3 閲覧若しくは謄写又は謄本の交付の請求に応ずる書類の範囲

 執行官からの閲覧若しくは謄写又は謄本の交付の請求に応ずる令第2条に規定する書類は、おおむね次に掲げるものである。

(1) 差押調書(国税徴収法施行規則(以下「徴収規則」という。)3条1項。別紙第3号書式)

(2) 交付要求書(徴収規則3条1項。別紙第7号書式)

(3) 交付要求解除通知書(昭和34年11月10日付徴徴2- 35ほか1課共同「新国税徴収法の施行に伴う滞納整理関係書類の様式及びその調理要領について」通達の別冊(以下「様式通達」という。)第18号様式(その1))

(4) 参加差押書(徴収規則3条1項。別紙第8号書式)

(5) 参加差押解除通知書(様式通達第29号様式(その1))

(6) 配当計算書(徴収規則3条1項。別紙第10号書式)

(7) 搬出調書(国税徴収法施行令(以下「徴収令」という。

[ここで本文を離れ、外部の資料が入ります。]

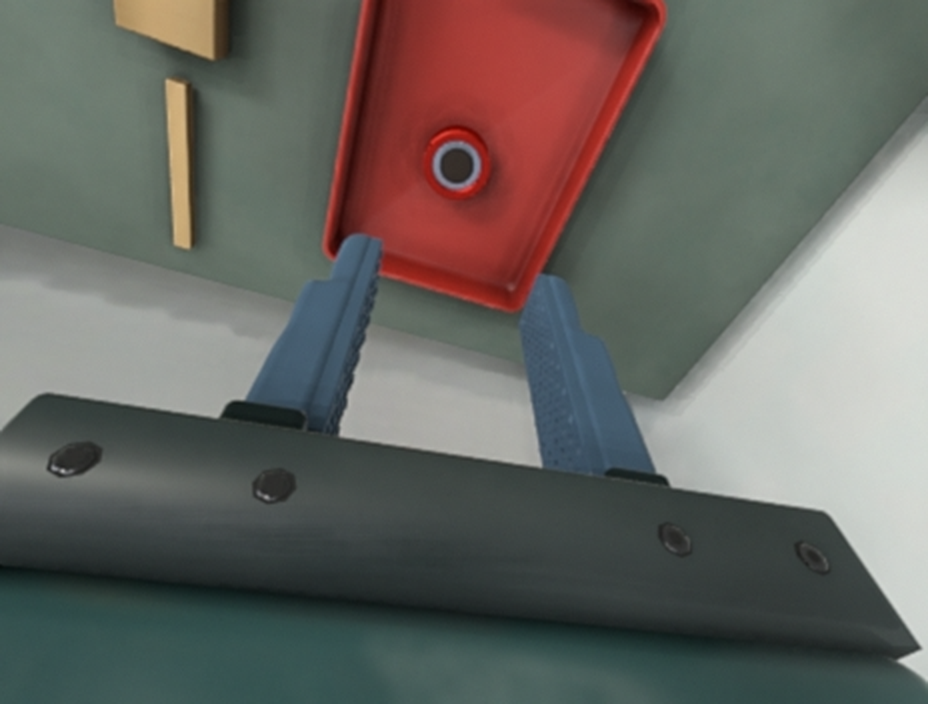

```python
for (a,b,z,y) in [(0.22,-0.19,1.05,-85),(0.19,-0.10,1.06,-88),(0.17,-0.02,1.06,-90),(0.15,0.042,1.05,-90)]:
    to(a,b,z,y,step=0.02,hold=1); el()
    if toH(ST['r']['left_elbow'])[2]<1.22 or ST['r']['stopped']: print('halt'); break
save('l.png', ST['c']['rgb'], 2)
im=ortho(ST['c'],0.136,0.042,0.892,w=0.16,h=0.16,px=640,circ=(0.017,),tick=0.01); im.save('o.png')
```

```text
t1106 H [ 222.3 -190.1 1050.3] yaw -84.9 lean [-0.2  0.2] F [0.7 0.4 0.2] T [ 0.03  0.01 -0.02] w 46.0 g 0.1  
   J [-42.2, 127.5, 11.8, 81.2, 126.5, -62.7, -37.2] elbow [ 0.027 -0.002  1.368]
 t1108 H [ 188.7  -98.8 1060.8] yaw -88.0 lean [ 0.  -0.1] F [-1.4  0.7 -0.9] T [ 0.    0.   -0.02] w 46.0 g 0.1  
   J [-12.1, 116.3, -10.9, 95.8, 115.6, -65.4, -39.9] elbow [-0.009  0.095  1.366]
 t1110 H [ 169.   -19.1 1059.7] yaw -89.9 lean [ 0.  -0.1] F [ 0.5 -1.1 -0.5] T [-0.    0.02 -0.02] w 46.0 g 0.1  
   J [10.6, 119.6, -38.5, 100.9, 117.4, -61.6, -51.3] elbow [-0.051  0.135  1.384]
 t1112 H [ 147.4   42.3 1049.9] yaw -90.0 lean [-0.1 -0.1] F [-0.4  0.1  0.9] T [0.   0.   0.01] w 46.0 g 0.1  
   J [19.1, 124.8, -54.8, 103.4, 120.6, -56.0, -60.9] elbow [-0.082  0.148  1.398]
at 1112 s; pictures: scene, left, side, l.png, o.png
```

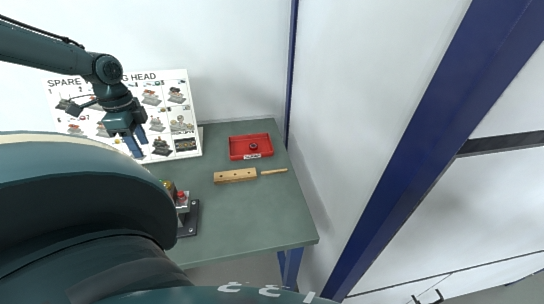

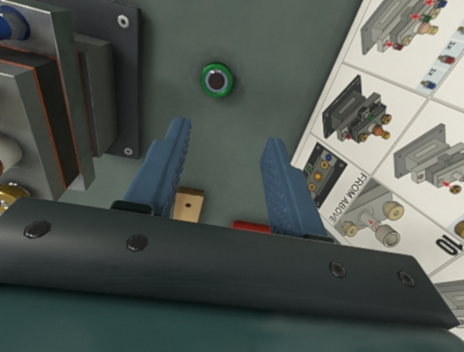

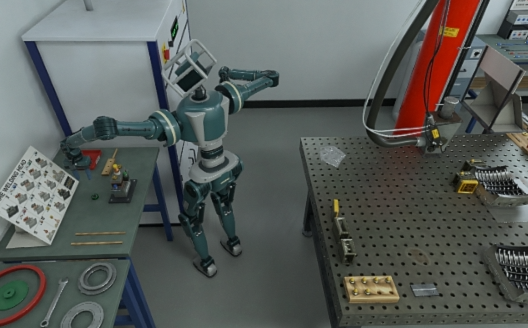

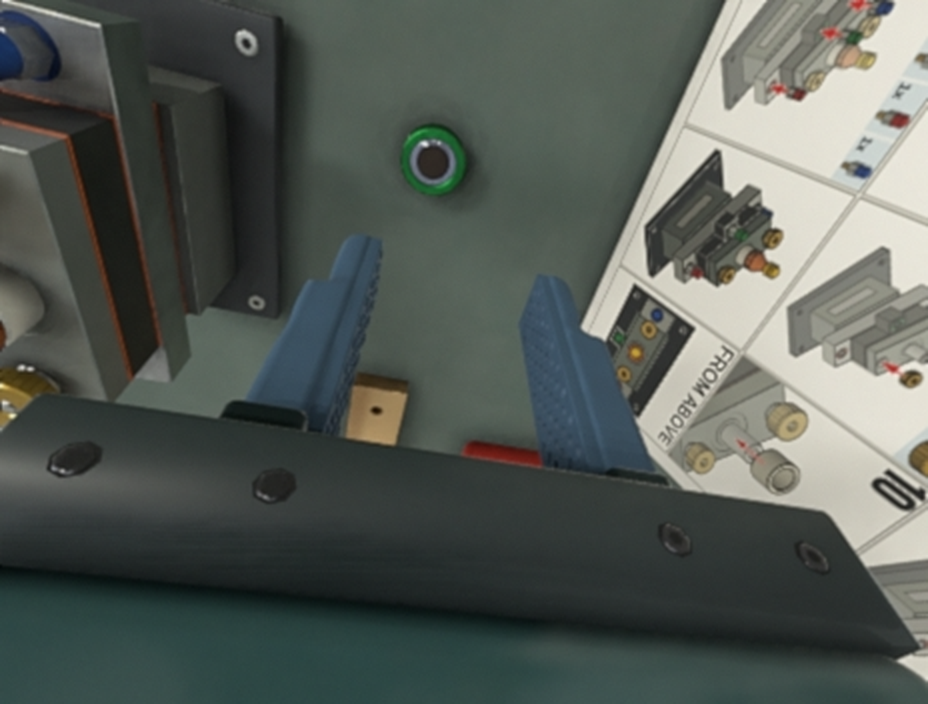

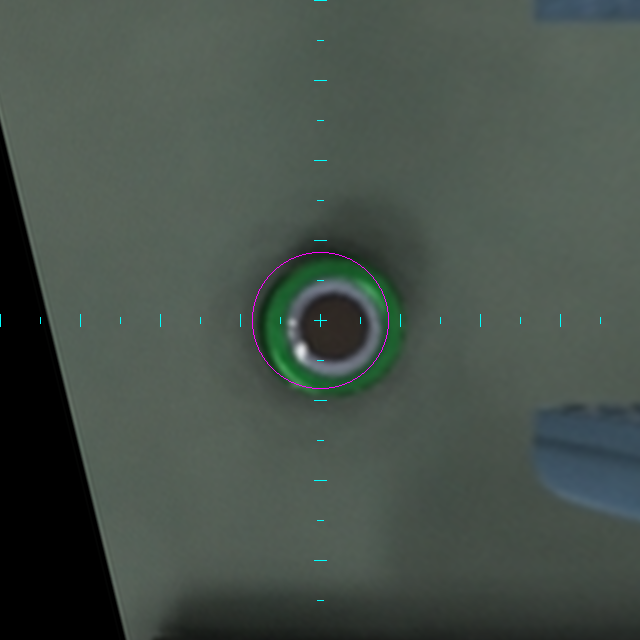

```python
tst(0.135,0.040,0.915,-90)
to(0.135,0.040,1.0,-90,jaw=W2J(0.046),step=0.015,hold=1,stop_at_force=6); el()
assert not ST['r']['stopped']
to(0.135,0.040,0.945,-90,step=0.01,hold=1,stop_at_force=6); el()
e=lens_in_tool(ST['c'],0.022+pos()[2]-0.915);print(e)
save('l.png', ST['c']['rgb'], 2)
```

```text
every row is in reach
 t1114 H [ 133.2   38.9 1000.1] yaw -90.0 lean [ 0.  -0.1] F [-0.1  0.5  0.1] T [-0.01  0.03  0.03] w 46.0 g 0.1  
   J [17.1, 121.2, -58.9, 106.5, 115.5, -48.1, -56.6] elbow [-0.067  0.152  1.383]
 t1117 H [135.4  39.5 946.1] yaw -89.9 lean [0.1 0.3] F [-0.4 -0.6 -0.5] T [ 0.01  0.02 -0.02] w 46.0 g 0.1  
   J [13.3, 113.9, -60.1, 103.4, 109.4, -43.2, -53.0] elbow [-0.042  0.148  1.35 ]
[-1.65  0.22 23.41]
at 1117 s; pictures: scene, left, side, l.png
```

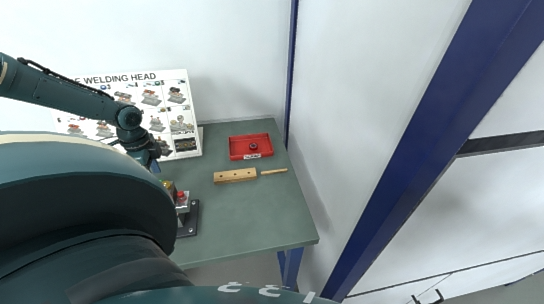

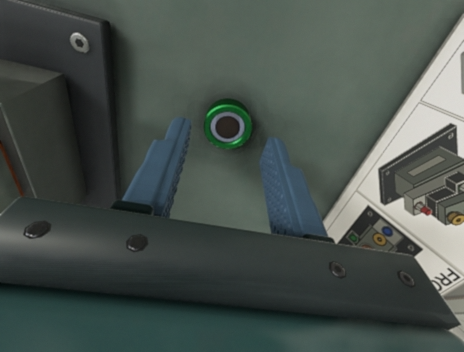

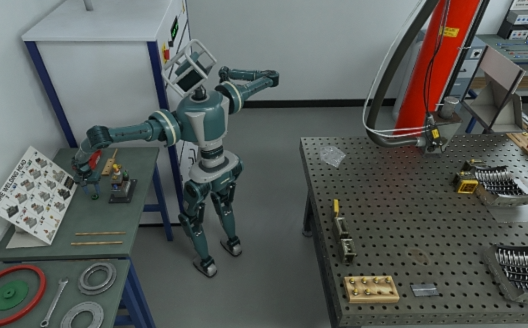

)26条の2第1項参照)

(8) 見積価額評定に関する書類(見積価額評定調書(昭和55年6月5日付徴徴2−9「公売財産評価事務提要の制定について」通達の別冊第1号様式)及び評価書(同通達の別冊第11号様式))。ただし、見積価額を公告しないもの及び公告しない見込みのものについての書類を除く。

(9) 公売実施等決議書(昭和43年10月18日付徴徴2- 28ほか5課共同「換価事務提要の制定について」通達の別冊(以下「換価事務提要」という。)第4号様式)

4 閲覧等の請求手続き

 執行官から令第2条に規定する書類の閲覧若しくは謄写又は謄本の交付の請求があった場合には、徴収職員は、「差押調書等の閲覧(謄写)請求書」(別紙様式1)又は「差押調書等の謄本交付請求書」(別紙様式2)をその執行官から提出させ、閲覧若しくは謄写させ又は謄本を交付したときは、その旨をこれらの請求書の余白に付記しておくものとする。

5 謄本を交付する場合の留意事項

 執行官からこの条関係3に掲げる書類の謄本の交付の請求があった場合には、徴収職員は、次に掲げる事項に留意し、速やかに謄本を作成の上、執行官に交付するものとする。

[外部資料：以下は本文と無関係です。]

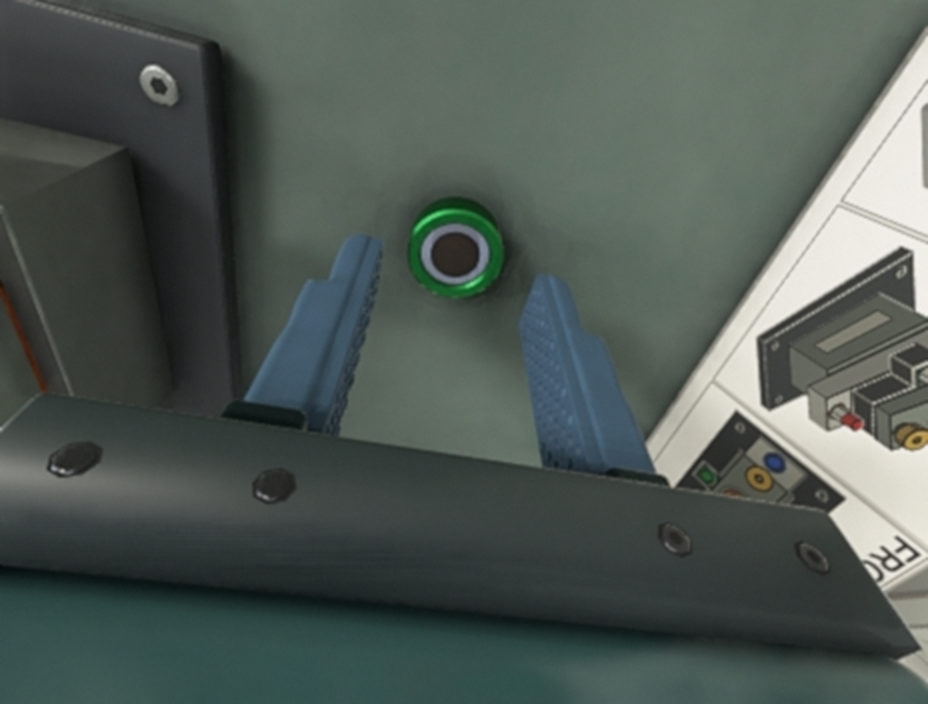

(1) 執行官が郵送による謄本の交付を求める場合には、必要な郵便切手を徴収職員に提出することになっている(平成2年12月13日付最高裁民3第499号(訟い一2)「滞納処分と強制執行等との手続の調整に関する事務の取扱いについて」最高裁判所事務総局民事局長通達の記(以下「最高裁通達」という。)一の2)ので、その郵送料に相当する郵便切手の提出を求めること。

(2) 謄本には、その作成年月日及び税務署長(国税局長及び沖縄国税事務所長を含む。以下同じ。)名を記載の上、押印すること。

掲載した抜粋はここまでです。